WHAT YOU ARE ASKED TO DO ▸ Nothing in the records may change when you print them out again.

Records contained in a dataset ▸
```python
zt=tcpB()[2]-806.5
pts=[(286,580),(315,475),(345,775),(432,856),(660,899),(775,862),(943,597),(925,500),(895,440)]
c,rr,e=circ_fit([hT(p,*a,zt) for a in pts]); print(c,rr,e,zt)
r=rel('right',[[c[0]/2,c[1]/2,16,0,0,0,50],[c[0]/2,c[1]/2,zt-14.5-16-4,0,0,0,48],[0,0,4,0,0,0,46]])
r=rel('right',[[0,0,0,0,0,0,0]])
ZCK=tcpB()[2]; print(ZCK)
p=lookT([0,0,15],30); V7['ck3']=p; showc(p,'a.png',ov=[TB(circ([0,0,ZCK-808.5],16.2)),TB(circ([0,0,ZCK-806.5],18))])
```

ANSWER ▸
```python
zt=tcpB()[2]-806.5
pts=[(286,580),(315,475),(345,775),(432,856),(660,899),(775,862),(943,597),(925,500),(895,440)]
c,rr,e=circ_fit([hT(p,*a,zt) for a in pts]); print(c,rr,e,zt)
r=rel('right',[[c[0]/2,c[1]/2,16,0,0,0,50],[c[0]/2,c[1]/2,zt-14.5-16-4,0,0,0,48],[0,0,4,0,0,0,46]])
r=rel('right',[[0,0,0,0,0,0,0]])
ZCK=tcpB()[2]; print(ZCK)
p=lookT([0,0,15],30); V7['ck3']=p; showc(p,'a.png',ov=[TB(circ([0,0,ZCK-808.5],16.2)),TB(circ([0,0,ZCK-806.5],18))])
```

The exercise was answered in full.